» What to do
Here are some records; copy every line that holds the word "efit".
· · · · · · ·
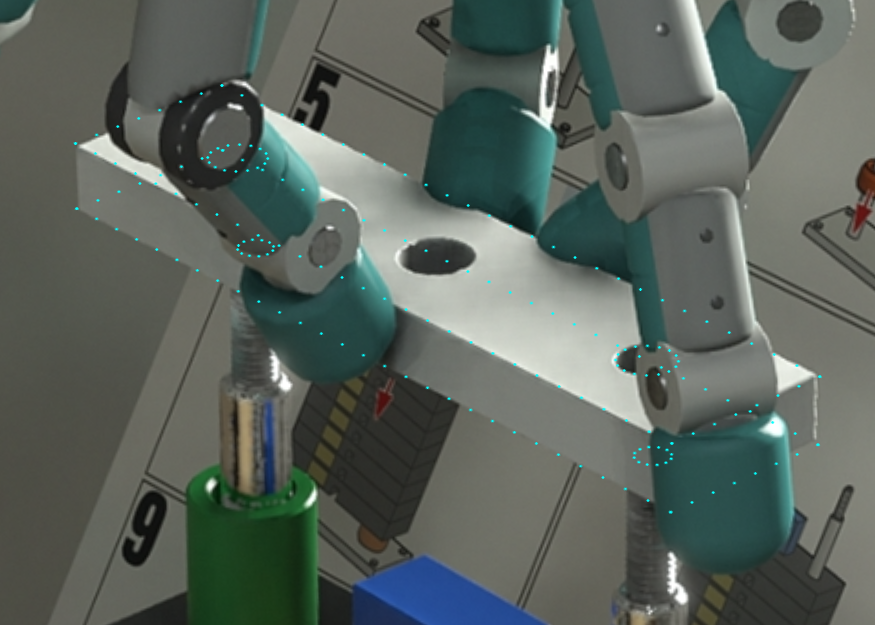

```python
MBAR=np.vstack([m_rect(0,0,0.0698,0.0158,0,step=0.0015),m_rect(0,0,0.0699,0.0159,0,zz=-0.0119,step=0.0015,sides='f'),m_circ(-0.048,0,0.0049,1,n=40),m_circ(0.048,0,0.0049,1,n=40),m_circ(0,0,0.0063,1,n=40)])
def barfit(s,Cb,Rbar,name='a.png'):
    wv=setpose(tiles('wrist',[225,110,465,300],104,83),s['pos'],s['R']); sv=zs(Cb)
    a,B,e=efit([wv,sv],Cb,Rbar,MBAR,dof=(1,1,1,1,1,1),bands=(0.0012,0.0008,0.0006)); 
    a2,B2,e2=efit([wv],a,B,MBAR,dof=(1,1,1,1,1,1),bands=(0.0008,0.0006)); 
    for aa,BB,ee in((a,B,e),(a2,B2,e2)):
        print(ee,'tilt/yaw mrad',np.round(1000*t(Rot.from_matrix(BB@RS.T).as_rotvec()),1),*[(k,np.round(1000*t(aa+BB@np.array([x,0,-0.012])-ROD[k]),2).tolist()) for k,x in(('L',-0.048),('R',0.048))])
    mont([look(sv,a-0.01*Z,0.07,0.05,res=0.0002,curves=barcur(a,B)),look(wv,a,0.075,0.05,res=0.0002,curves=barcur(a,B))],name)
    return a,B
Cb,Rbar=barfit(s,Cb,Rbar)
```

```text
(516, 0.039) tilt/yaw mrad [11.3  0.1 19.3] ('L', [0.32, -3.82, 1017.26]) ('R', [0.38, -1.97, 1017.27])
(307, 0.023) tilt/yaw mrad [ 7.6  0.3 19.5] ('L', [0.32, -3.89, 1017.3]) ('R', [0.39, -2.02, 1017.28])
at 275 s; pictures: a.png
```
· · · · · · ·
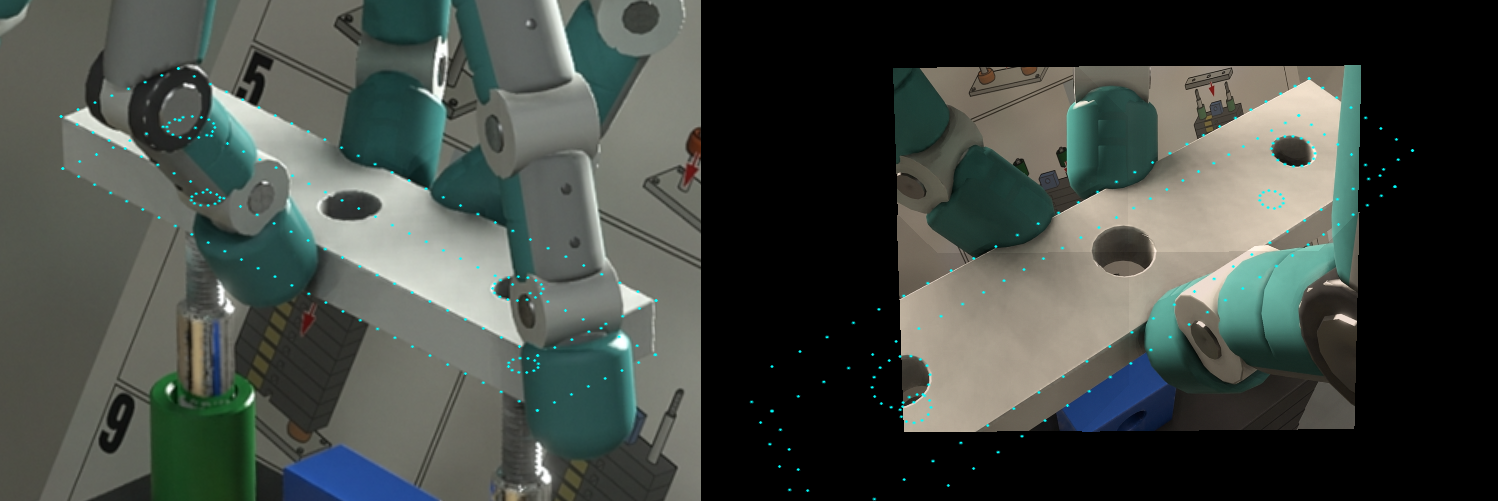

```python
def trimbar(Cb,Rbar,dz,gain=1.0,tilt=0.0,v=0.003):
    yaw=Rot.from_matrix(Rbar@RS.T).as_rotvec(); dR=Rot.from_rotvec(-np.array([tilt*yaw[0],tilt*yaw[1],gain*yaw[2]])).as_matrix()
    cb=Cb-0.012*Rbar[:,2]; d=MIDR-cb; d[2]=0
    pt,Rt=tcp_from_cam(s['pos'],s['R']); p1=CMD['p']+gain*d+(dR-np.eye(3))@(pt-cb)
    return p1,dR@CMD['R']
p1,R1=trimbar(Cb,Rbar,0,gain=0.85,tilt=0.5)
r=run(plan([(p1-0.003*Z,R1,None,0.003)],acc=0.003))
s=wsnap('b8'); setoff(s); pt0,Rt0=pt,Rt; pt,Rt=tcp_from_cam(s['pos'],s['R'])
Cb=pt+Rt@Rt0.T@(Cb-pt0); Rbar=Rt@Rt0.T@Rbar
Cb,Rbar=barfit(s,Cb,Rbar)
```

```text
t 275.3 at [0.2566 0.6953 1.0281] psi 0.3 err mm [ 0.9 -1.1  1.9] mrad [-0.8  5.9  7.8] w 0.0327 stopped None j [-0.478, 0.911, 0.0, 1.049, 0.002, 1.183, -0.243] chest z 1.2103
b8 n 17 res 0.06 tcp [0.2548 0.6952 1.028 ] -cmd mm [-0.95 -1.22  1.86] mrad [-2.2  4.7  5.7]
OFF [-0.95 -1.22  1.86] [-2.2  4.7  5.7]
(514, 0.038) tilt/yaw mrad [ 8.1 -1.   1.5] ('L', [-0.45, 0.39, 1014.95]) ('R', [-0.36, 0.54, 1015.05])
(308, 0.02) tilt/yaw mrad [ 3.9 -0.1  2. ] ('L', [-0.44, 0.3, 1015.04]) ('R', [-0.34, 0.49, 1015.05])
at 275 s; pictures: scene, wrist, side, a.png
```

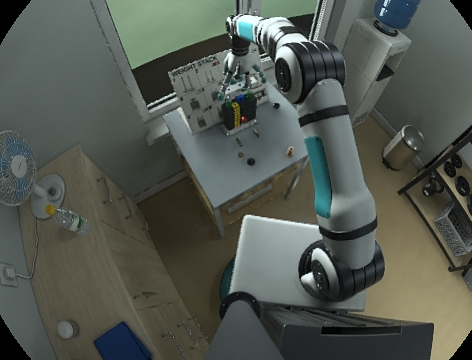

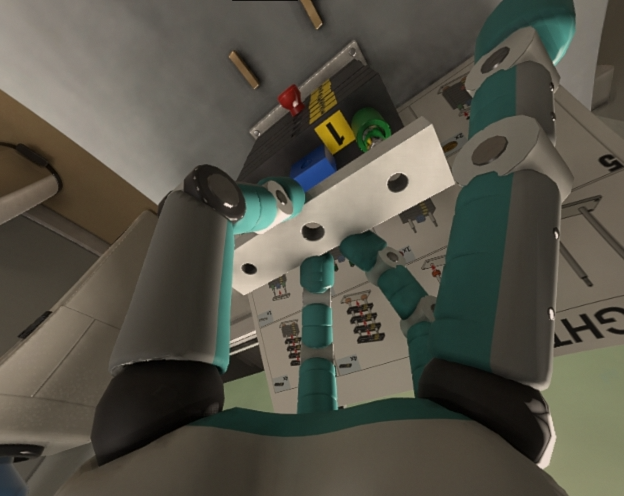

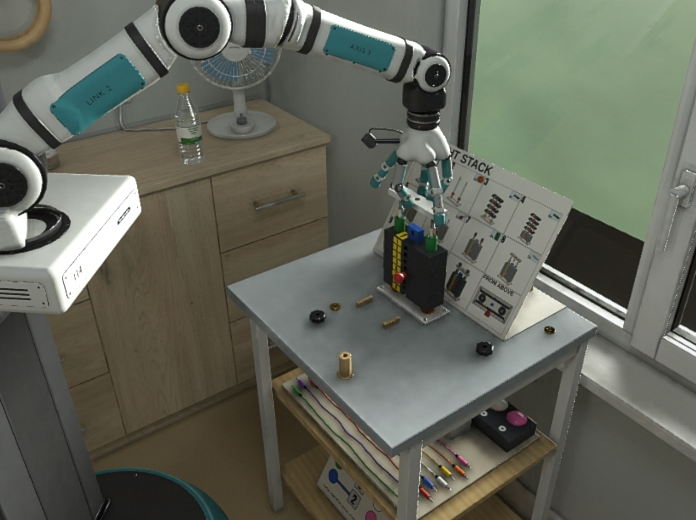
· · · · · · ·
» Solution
    a,B,e=efit([wv,sv],Cb,Rbar,MBAR,dof=(1,1,1,1,1,1),bands=(0.0012,0.0008,0.0006)); 
    a2,B2,e2=efit([wv],a,B,MBAR,dof=(1,1,1,1,1,1),bands=(0.0008,0.0006)); 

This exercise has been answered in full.